Sickles are one of the most widely used implements and are made by a neighboring man of the metalworker caste, but their wooden holsters are always carefully crafted by their Magar owners, who also decorate them with incised designs. Among other homemade articles of everyday use, the wicker carrying basket is one of the best-suited for an individual display of skill and appreciation for color patterning. The wicker can be more or less evenly woven, and color patterning can be obtained by varying the exposed side of the bamboo strips—green if exposing the outside of the strips, white if exposing the inside.
Banyan Hill Magars used to grow cotton to be spun and woven, but by the 1960s most clothing was of mill-made cloth. To show affection for a brother or favored young man, women often sew colorful embroidery on articles of their dressiest clothing.
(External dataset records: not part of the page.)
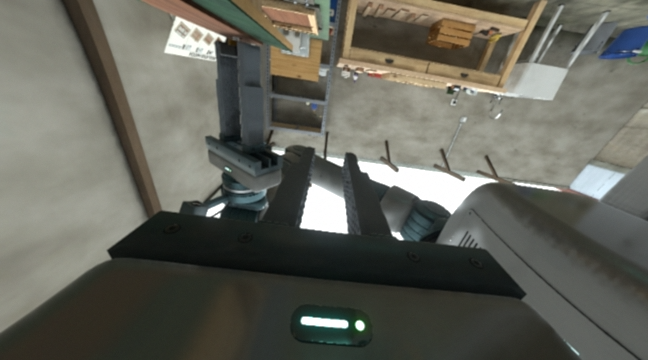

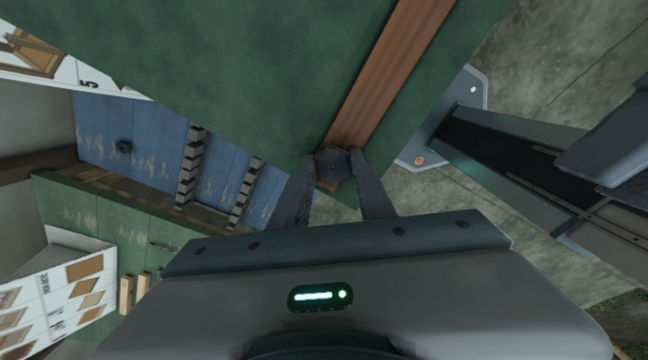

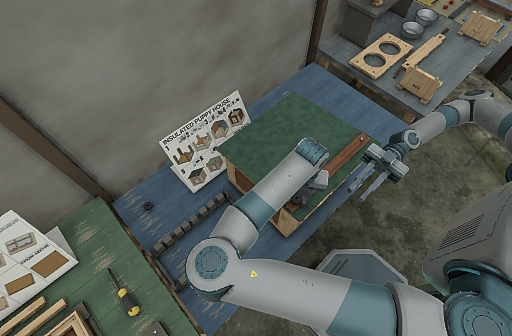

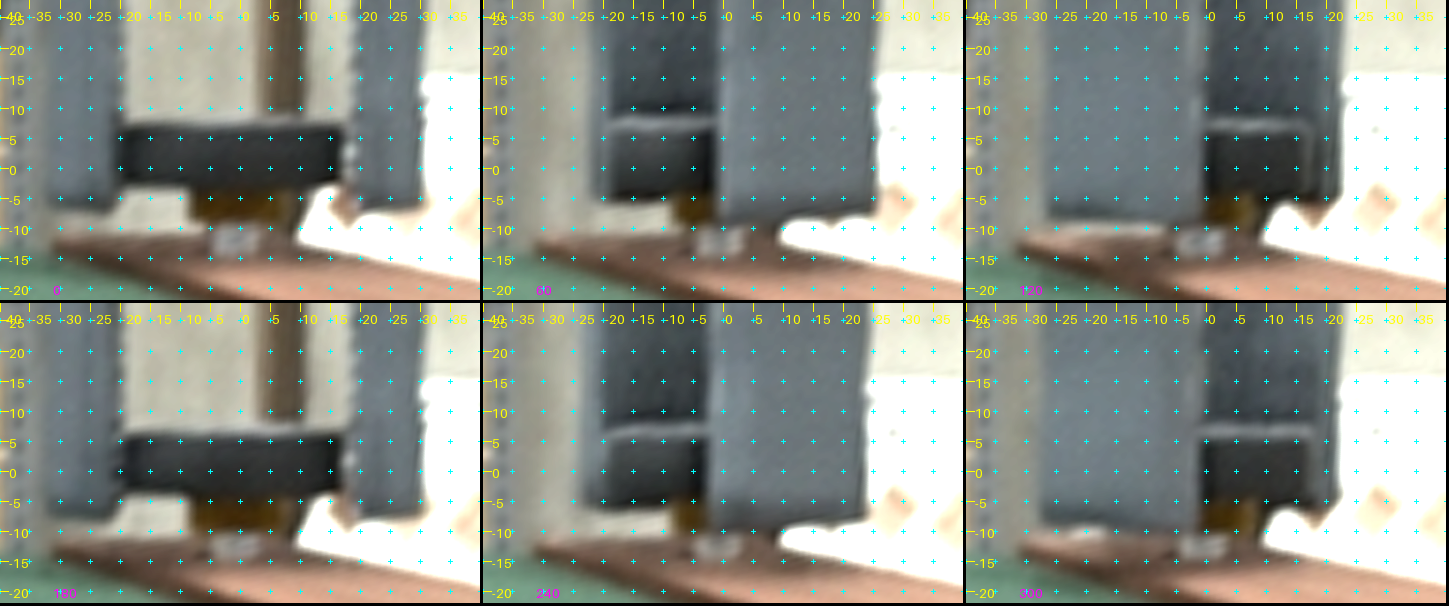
Trade. Trade in livestock provides income for many Families, even if the sales involve only a few chickens or an infrequent buffalo, goat, cow, or pig. A few families sell ghee or honey, but the chief local source of income for poorer families is field labor, done either for wealthier Magars or for Neighboring Brahmans who believe plowing the earth is contrary to their religion and status. In absolute terms the most lucrative source of supplemental income in Banyan Hill is the interest earned on loans of cash and grain. By far the greatest part of such income goes to the headman because he makes the largest loans. Two other men who are pensioners have financed greater numbers of loans, but because the amounts of the loans are much smaller than those of the headman, the income from them is less.
Emergency sources of income are jewelry and land, Usually in that order. For marginal families these are the two items with which they can keep themselves going through a series of bad years or finance a necessary ceremonial expense such as a father's funeral.
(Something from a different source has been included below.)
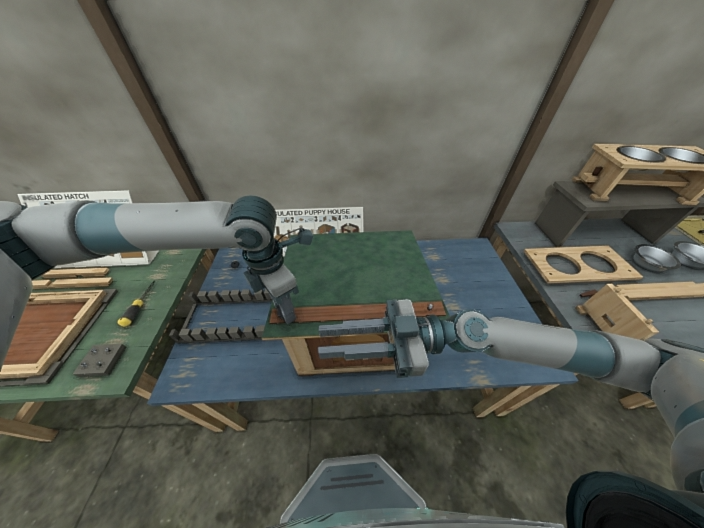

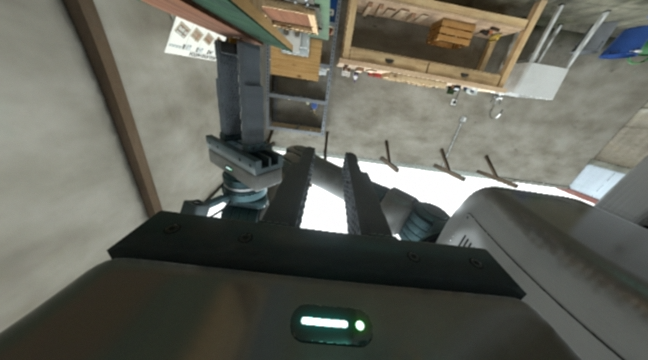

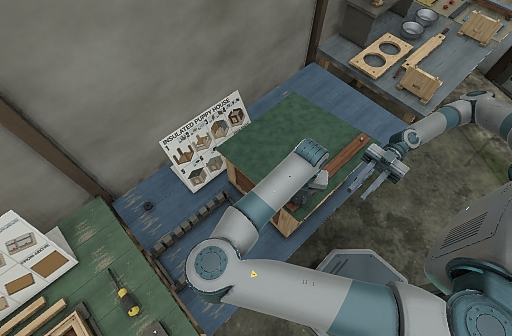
Along with funerals and similar expenses, plus purchases of livestock and grain, the other major drain on a family's resources is the purchase of bazaar goods mainly manufactured in India. Butwal was formerly the largest bazaar regularly visited, but by the 1960s it was being superseded by Pokhara, a town on an outwash plain beneath the Annapurna massif that is two easy days' walk away from Banyan Hill.
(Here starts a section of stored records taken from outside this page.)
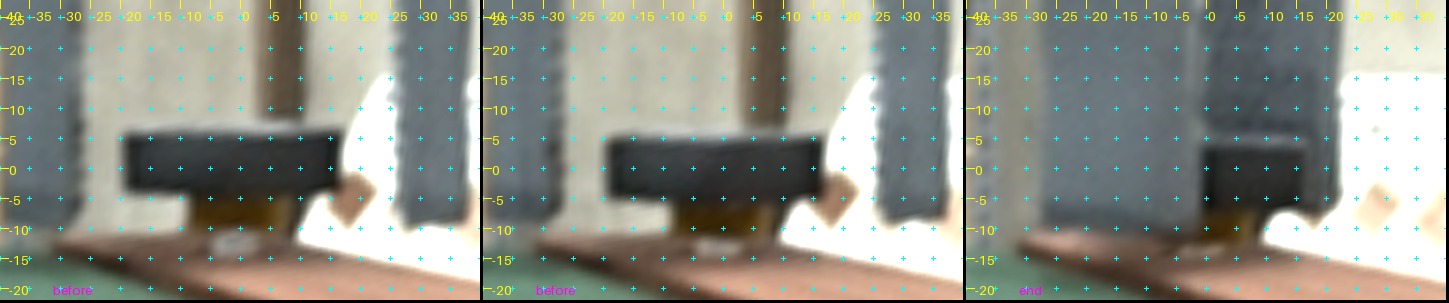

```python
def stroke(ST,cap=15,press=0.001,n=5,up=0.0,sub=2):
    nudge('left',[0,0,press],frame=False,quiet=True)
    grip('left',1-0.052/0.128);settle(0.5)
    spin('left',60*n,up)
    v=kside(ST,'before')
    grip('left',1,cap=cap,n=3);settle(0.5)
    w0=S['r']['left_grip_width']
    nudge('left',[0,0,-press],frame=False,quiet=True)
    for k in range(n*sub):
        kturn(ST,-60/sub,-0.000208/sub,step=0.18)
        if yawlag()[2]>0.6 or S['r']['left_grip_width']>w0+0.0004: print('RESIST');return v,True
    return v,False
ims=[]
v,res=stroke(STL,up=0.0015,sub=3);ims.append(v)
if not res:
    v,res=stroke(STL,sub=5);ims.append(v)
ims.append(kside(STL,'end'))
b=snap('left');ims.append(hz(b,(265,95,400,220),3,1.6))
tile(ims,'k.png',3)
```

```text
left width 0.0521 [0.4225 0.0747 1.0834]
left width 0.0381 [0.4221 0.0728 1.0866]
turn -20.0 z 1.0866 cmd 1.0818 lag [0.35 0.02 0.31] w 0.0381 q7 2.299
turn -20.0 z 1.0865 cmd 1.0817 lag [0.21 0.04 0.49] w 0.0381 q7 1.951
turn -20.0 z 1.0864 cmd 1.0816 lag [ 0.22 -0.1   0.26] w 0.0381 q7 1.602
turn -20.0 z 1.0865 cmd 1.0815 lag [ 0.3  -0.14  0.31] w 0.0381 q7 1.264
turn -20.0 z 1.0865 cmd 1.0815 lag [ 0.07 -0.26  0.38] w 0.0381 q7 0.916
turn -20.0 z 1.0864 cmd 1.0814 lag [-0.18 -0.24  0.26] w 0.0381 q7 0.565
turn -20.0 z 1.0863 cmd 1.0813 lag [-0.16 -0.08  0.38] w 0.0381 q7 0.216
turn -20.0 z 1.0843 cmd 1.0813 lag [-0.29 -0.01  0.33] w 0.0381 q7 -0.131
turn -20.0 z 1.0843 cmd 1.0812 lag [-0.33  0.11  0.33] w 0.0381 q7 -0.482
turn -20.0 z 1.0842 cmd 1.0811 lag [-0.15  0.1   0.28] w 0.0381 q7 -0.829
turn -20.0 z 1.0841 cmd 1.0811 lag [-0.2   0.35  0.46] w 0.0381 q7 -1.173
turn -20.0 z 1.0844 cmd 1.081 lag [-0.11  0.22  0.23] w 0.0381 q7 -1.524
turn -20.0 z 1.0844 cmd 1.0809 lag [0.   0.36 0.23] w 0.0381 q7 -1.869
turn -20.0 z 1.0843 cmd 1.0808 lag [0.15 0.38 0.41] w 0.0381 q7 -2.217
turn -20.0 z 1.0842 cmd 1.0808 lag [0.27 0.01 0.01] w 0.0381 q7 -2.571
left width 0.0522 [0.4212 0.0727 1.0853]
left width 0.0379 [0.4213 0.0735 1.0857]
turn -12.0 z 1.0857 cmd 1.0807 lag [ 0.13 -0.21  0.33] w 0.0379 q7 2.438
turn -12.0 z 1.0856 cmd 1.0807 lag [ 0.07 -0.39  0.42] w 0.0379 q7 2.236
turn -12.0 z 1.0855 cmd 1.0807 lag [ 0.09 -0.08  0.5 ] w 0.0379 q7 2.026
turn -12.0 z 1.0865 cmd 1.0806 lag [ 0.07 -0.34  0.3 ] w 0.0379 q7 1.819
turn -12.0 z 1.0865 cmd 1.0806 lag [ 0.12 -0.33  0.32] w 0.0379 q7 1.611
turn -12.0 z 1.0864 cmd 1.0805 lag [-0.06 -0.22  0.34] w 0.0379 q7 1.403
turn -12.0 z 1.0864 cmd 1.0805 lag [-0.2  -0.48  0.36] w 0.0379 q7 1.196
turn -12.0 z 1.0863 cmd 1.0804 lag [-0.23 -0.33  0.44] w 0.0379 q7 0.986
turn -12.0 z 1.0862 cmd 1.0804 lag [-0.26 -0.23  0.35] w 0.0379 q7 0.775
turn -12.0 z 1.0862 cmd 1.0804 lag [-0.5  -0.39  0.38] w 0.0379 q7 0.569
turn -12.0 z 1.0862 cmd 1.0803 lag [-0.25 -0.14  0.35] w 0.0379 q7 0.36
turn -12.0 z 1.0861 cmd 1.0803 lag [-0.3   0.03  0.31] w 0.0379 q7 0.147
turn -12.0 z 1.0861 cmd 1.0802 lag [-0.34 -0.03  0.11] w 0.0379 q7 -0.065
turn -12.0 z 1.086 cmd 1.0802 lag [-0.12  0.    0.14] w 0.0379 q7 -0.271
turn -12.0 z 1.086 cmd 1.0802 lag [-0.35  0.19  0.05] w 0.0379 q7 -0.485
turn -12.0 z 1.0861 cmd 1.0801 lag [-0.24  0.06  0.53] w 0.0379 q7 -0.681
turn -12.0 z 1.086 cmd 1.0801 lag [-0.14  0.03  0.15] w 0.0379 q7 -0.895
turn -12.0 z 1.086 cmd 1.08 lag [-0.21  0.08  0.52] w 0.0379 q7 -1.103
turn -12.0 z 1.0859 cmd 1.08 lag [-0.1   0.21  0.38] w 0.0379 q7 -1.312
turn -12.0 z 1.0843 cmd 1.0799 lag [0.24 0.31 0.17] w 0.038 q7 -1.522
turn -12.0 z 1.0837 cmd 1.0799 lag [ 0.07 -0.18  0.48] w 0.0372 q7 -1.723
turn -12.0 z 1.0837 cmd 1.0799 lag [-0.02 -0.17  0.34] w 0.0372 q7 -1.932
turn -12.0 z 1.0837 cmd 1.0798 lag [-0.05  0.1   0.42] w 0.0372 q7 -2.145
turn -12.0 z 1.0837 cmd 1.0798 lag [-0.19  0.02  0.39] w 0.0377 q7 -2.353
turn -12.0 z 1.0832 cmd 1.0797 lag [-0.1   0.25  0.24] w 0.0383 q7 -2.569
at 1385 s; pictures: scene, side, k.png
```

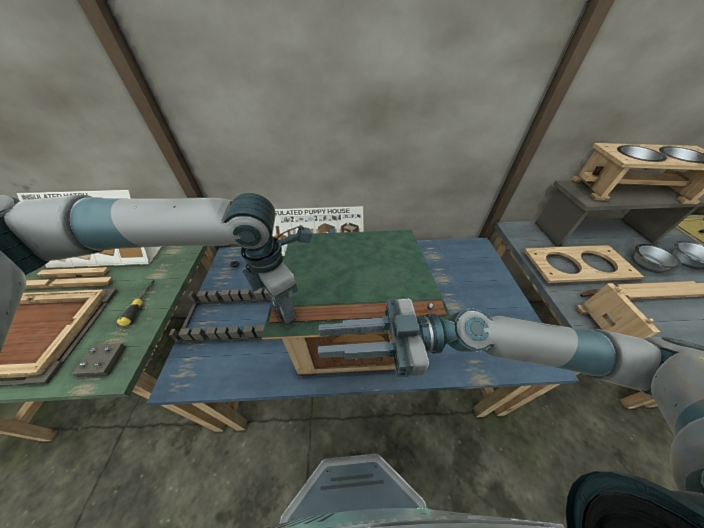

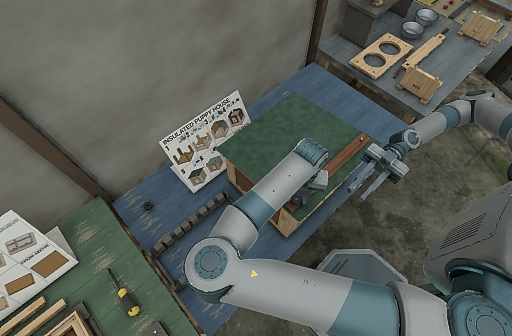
Division of Labor. The most common kind of work group is formed on the basis of labor exchange. Various families' fields are ready for planting, weeding, hilling, and harvesting at different times, and what needs to be done has to be done rapidly, requiring more labor than one family alone can provide. Participants in an exchange arrangement work on a daily basis. Generally the return of an equivalent number of days' work is made within a year, and often, though not necessarily, in kind: a day's weeding, for example, for a day's weeding. Work groups also form on the basis of wage payments.
Poor families with too few adults to participate in labor exchange seek help from relatives, often from another Hamlet. The expected payment is a good rice meal, with meat and beer if possible, plus one tiffin (a light meal). Regardless of a family's wealth, roofs are almost always thatched on this basis.
A fourth kind of labor group is almost exclusively associated with carrying wood from the forest. Magars are reluctant to work on days of the full and new moon and on the day they do puja (worship) for the tiger deity, Mandale. But the ban does not apply to wood carrying, done out of neighborliness and for no return other than a tiffin. Nor does the taboo apply to community fishing, which requires enough people to dam and divert a large stream.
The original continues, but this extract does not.